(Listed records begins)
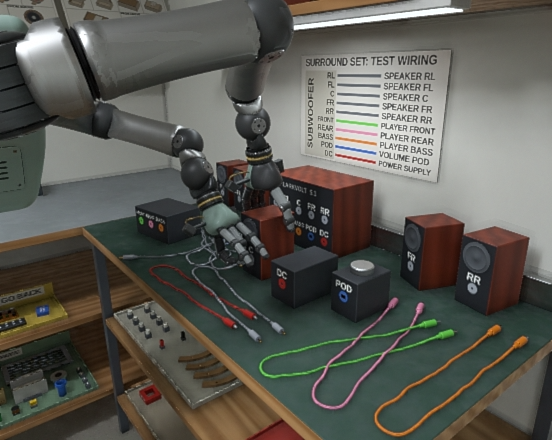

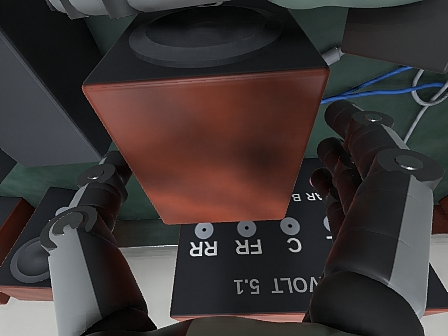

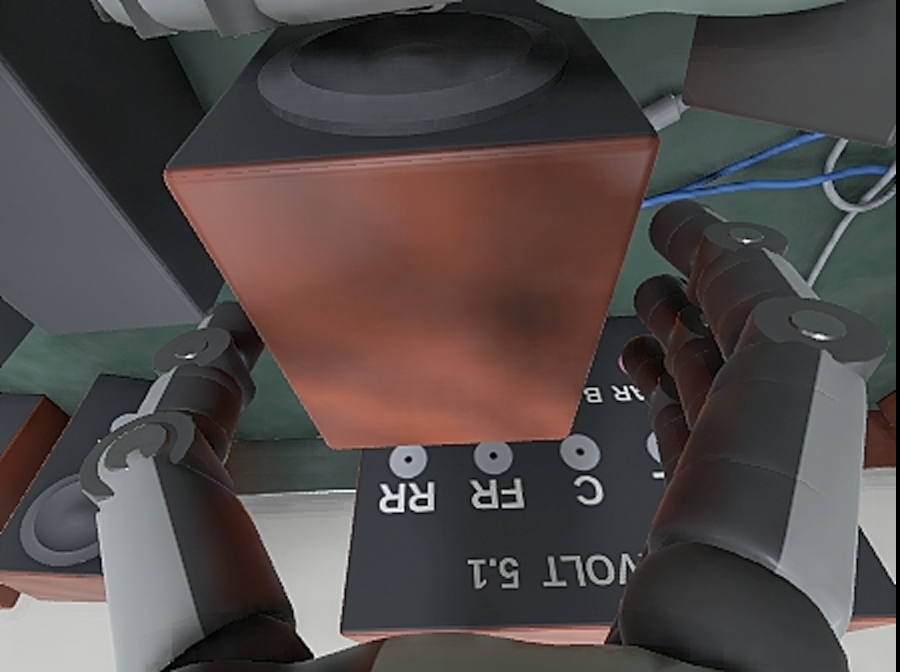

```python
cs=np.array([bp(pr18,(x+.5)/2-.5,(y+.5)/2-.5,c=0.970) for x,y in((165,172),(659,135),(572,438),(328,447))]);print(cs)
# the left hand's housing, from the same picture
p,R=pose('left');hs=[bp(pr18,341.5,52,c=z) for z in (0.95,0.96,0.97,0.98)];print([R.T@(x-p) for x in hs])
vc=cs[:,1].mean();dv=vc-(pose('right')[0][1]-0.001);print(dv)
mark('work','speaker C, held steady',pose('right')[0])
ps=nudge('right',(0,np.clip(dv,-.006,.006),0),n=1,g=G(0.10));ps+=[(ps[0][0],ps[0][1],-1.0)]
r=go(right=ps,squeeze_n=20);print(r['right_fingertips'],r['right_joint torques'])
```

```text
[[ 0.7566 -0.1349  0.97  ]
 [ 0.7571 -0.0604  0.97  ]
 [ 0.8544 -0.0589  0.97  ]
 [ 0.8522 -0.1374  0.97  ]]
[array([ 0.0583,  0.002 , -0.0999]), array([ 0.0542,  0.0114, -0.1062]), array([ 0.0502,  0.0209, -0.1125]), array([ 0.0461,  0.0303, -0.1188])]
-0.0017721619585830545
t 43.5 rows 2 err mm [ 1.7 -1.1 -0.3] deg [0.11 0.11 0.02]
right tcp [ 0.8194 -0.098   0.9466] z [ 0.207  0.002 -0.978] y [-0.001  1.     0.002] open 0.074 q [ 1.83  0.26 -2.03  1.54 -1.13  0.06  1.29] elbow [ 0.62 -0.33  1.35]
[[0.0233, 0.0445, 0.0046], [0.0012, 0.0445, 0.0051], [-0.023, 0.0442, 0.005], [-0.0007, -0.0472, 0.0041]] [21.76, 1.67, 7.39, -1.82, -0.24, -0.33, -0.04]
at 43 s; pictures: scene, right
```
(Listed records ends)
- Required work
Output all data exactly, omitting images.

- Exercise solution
```python
cs=np.array([bp(pr18,(x+.5)/2-.5,(y+.5)/2-.5,c=0.970) for x,y in((165,172),(659,135),(572,438),(328,447))]);print(cs)
# the left hand's housing, from the same picture
p,R=pose('left');hs=[bp(pr18,341.5,52,c=z) for z in (0.95,0.96,0.97,0.98)];print([R.T@(x-p) for x in hs])
vc=cs[:,1].mean();dv=vc-(pose('right')[0][1]-0.001);print(dv)
mark('work','speaker C, held steady',pose('right')[0])
ps=nudge('right',(0,np.clip(dv,-.006,.006),0),n=1,g=G(0.10));ps+=[(ps[0][0],ps[0][1],-1.0)]
r=go(right=ps,squeeze_n=20);print(r['right_fingertips'],r['right_joint torques'])
```

```text
[[ 0.7566 -0.1349  0.97  ]
 [ 0.7571 -0.0604  0.97  ]
 [ 0.8544 -0.0589  0.97  ]
 [ 0.8522 -0.1374  0.97  ]]
[array([ 0.0583,  0.002 , -0.0999]), array([ 0.0542,  0.0114, -0.1062]), array([ 0.0502,  0.0209, -0.1125]), array([ 0.0461,  0.0303, -0.1188])]
-0.0017721619585830545
t 43.5 rows 2 err mm [ 1.7 -1.1 -0.3] deg [0.11 0.11 0.02]
right tcp [ 0.8194 -0.098   0.9466] z [ 0.207  0.002 -0.978] y [-0.001  1.     0.002] open 0.074 q [ 1.83  0.26 -2.03  1.54 -1.13  0.06  1.29] elbow [ 0.62 -0.33  1.35]
[[0.0233, 0.0445, 0.0046], [0.0012, 0.0445, 0.0051], [-0.023, 0.0442, 0.005], [-0.0007, -0.0472, 0.0041]] [21.76, 1.67, 7.39, -1.82, -0.24, -0.33, -0.04]
at 43 s; pictures: scene, right
```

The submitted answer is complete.